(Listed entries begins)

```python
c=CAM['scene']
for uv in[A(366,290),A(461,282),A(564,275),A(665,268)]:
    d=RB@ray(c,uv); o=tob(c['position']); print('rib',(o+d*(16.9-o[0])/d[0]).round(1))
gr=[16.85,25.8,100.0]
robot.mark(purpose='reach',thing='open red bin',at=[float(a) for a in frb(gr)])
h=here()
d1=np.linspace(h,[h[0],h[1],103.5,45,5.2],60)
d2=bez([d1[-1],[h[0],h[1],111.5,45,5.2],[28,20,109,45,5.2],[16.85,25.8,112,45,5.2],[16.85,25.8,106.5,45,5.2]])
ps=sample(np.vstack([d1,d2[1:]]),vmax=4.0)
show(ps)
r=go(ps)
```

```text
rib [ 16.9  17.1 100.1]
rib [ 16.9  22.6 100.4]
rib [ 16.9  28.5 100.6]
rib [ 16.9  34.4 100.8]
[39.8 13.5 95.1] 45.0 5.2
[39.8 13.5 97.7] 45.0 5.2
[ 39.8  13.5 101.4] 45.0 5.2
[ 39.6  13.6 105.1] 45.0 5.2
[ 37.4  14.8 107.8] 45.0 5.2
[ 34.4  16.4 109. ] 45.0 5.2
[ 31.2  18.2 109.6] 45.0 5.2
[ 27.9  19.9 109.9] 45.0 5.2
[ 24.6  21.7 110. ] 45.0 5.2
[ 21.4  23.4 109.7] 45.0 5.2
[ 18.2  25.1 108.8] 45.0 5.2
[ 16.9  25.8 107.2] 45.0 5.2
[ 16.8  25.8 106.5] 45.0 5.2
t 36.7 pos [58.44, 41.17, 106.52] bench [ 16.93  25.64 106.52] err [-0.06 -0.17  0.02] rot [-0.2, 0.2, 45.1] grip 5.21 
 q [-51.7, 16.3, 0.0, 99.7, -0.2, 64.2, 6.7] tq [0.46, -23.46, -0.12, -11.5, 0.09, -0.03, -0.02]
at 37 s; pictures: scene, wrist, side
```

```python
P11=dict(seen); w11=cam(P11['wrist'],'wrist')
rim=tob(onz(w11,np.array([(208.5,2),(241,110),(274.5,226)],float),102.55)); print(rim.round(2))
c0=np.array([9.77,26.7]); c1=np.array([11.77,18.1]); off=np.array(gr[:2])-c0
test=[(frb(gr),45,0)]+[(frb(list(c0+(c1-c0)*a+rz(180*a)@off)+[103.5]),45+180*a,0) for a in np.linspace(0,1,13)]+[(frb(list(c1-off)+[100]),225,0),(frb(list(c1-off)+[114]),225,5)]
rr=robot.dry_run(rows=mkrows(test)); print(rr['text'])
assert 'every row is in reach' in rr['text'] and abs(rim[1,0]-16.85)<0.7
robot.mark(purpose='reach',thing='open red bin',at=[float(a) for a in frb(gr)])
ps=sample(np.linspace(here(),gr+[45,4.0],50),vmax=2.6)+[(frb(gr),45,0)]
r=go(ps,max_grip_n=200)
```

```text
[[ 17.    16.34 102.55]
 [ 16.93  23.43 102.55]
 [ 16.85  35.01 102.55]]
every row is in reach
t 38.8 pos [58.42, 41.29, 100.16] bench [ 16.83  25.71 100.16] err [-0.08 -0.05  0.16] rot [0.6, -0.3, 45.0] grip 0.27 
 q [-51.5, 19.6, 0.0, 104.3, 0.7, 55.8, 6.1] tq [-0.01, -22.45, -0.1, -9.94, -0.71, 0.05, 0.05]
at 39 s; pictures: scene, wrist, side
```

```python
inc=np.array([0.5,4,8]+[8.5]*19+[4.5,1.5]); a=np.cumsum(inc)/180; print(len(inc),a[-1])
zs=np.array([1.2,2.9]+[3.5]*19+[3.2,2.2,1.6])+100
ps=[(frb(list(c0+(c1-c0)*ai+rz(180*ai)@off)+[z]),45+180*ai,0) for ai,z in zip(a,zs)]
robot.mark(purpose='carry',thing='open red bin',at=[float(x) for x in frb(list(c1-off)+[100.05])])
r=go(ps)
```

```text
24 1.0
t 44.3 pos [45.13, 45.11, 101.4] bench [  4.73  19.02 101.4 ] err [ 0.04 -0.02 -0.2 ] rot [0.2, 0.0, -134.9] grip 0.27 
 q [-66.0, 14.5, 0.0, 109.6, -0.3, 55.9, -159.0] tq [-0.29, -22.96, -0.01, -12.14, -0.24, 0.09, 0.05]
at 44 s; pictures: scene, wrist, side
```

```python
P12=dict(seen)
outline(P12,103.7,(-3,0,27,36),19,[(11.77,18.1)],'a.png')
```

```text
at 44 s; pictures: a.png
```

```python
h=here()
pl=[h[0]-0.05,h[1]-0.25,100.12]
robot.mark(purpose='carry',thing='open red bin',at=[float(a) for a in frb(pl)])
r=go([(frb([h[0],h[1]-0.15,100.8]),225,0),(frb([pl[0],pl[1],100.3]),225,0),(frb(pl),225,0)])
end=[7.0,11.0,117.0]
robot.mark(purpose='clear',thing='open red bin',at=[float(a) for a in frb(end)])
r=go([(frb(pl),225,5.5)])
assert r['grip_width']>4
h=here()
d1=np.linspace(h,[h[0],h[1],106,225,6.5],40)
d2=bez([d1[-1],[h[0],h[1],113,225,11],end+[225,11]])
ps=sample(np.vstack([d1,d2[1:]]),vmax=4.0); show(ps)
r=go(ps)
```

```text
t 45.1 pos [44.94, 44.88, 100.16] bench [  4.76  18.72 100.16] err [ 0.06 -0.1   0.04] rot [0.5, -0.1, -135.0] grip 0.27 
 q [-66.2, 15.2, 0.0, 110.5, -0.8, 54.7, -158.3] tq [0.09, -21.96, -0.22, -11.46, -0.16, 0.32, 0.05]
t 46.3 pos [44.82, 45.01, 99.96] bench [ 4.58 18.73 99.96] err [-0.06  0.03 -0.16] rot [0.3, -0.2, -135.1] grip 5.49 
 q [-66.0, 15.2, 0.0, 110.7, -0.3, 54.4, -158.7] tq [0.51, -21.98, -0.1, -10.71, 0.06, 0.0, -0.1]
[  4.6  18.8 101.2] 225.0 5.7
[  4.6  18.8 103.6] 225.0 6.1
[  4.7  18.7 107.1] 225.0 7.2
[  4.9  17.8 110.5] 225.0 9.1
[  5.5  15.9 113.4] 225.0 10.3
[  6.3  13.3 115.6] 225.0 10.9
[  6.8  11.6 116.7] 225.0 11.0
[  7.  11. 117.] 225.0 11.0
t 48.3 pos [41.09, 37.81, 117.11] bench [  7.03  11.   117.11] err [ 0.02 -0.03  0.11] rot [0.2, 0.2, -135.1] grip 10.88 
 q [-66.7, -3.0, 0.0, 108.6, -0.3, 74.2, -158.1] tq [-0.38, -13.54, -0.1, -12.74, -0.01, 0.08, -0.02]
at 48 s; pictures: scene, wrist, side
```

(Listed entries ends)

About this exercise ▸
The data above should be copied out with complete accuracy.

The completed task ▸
```python
c=CAM['scene']
for uv in[A(366,290),A(461,282),A(564,275),A(665,268)]:
    d=RB@ray(c,uv); o=tob(c['position']); print('rib',(o+d*(16.9-o[0])/d[0]).round(1))
gr=[16.85,25.8,100.0]
robot.mark(purpose='reach',thing='open red bin',at=[float(a) for a in frb(gr)])
h=here()
d1=np.linspace(h,[h[0],h[1],103.5,45,5.2],60)
d2=bez([d1[-1],[h[0],h[1],111.5,45,5.2],[28,20,109,45,5.2],[16.85,25.8,112,45,5.2],[16.85,25.8,106.5,45,5.2]])
ps=sample(np.vstack([d1,d2[1:]]),vmax=4.0)
show(ps)
r=go(ps)
```

```text
rib [ 16.9  17.1 100.1]
rib [ 16.9  22.6 100.4]
rib [ 16.9  28.5 100.6]
rib [ 16.9  34.4 100.8]
[39.8 13.5 95.1] 45.0 5.2
[39.8 13.5 97.7] 45.0 5.2
[ 39.8  13.5 101.4] 45.0 5.2
[ 39.6  13.6 105.1] 45.0 5.2
[ 37.4  14.8 107.8] 45.0 5.2
[ 34.4  16.4 109. ] 45.0 5.2
[ 31.2  18.2 109.6] 45.0 5.2
[ 27.9  19.9 109.9] 45.0 5.2
[ 24.6  21.7 110. ] 45.0 5.2
[ 21.4  23.4 109.7] 45.0 5.2
[ 18.2  25.1 108.8] 45.0 5.2
[ 16.9  25.8 107.2] 45.0 5.2
[ 16.8  25.8 106.5] 45.0 5.2
t 36.7 pos [58.44, 41.17, 106.52] bench [ 16.93  25.64 106.52] err [-0.06 -0.17  0.02] rot [-0.2, 0.2, 45.1] grip 5.21 
 q [-51.7, 16.3, 0.0, 99.7, -0.2, 64.2, 6.7] tq [0.46, -23.46, -0.12, -11.5, 0.09, -0.03, -0.02]
at 37 s; pictures: scene, wrist, side
```

```python
P11=dict(seen); w11=cam(P11['wrist'],'wrist')
rim=tob(onz(w11,np.array([(208.5,2),(241,110),(274.5,226)],float),102.55)); print(rim.round(2))
c0=np.array([9.77,26.7]); c1=np.array([11.77,18.1]); off=np.array(gr[:2])-c0
test=[(frb(gr),45,0)]+[(frb(list(c0+(c1-c0)*a+rz(180*a)@off)+[103.5]),45+180*a,0) for a in np.linspace(0,1,13)]+[(frb(list(c1-off)+[100]),225,0),(frb(list(c1-off)+[114]),225,5)]
rr=robot.dry_run(rows=mkrows(test)); print(rr['text'])
assert 'every row is in reach' in rr['text'] and abs(rim[1,0]-16.85)<0.7
robot.mark(purpose='reach',thing='open red bin',at=[float(a) for a in frb(gr)])
ps=sample(np.linspace(here(),gr+[45,4.0],50),vmax=2.6)+[(frb(gr),45,0)]
r=go(ps,max_grip_n=200)
```

```text
[[ 17.    16.34 102.55]
 [ 16.93  23.43 102.55]
 [ 16.85  35.01 102.55]]
every row is in reach
t 38.8 pos [58.42, 41.29, 100.16] bench [ 16.83  25.71 100.16] err [-0.08 -0.05  0.16] rot [0.6, -0.3, 45.0] grip 0.27 
 q [-51.5, 19.6, 0.0, 104.3, 0.7, 55.8, 6.1] tq [-0.01, -22.45, -0.1, -9.94, -0.71, 0.05, 0.05]
at 39 s; pictures: scene, wrist, side
```

```python
inc=np.array([0.5,4,8]+[8.5]*19+[4.5,1.5]); a=np.cumsum(inc)/180; print(len(inc),a[-1])
zs=np.array([1.2,2.9]+[3.5]*19+[3.2,2.2,1.6])+100
ps=[(frb(list(c0+(c1-c0)*ai+rz(180*ai)@off)+[z]),45+180*ai,0) for ai,z in zip(a,zs)]
robot.mark(purpose='carry',thing='open red bin',at=[float(x) for x in frb(list(c1-off)+[100.05])])
r=go(ps)
```

```text
24 1.0
t 44.3 pos [45.13, 45.11, 101.4] bench [  4.73  19.02 101.4 ] err [ 0.04 -0.02 -0.2 ] rot [0.2, 0.0, -134.9] grip 0.27 
 q [-66.0, 14.5, 0.0, 109.6, -0.3, 55.9, -159.0] tq [-0.29, -22.96, -0.01, -12.14, -0.24, 0.09, 0.05]
at 44 s; pictures: scene, wrist, side
```

```python
P12=dict(seen)
outline(P12,103.7,(-3,0,27,36),19,[(11.77,18.1)],'a.png')
```

```text
at 44 s; pictures: a.png
```

```python
h=here()
pl=[h[0]-0.05,h[1]-0.25,100.12]
robot.mark(purpose='carry',thing='open red bin',at=[float(a) for a in frb(pl)])
r=go([(frb([h[0],h[1]-0.15,100.8]),225,0),(frb([pl[0],pl[1],100.3]),225,0),(frb(pl),225,0)])
end=[7.0,11.0,117.0]
robot.mark(purpose='clear',thing='open red bin',at=[float(a) for a in frb(end)])
r=go([(frb(pl),225,5.5)])
assert r['grip_width']>4
h=here()
d1=np.linspace(h,[h[0],h[1],106,225,6.5],40)
d2=bez([d1[-1],[h[0],h[1],113,225,11],end+[225,11]])
ps=sample(np.vstack([d1,d2[1:]]),vmax=4.0); show(ps)
r=go(ps)
```

```text
t 45.1 pos [44.94, 44.88, 100.16] bench [  4.76  18.72 100.16] err [ 0.06 -0.1   0.04] rot [0.5, -0.1, -135.0] grip 0.27 
 q [-66.2, 15.2, 0.0, 110.5, -0.8, 54.7, -158.3] tq [0.09, -21.96, -0.22, -11.46, -0.16, 0.32, 0.05]
t 46.3 pos [44.82, 45.01, 99.96] bench [ 4.58 18.73 99.96] err [-0.06  0.03 -0.16] rot [0.3, -0.2, -135.1] grip 5.49 
 q [-66.0, 15.2, 0.0, 110.7, -0.3, 54.4, -158.7] tq [0.51, -21.98, -0.1, -10.71, 0.06, 0.0, -0.1]
[  4.6  18.8 101.2] 225.0 5.7
[  4.6  18.8 103.6] 225.0 6.1
[  4.7  18.7 107.1] 225.0 7.2
[  4.9  17.8 110.5] 225.0 9.1
[  5.5  15.9 113.4] 225.0 10.3
[  6.3  13.3 115.6] 225.0 10.9
[  6.8  11.6 116.7] 225.0 11.0
[  7.  11. 117.] 225.0 11.0
t 48.3 pos [41.09, 37.81, 117.11] bench [  7.03  11.   117.11] err [ 0.02 -0.03  0.11] rot [0.2, 0.2, -135.1] grip 10.88 
 q [-66.7, -3.0, 0.0, 108.6, -0.3, 74.2, -158.1] tq [-0.38, -13.54, -0.1, -12.74, -0.01, 0.08, -0.02]
at 48 s; pictures: scene, wrist, side
```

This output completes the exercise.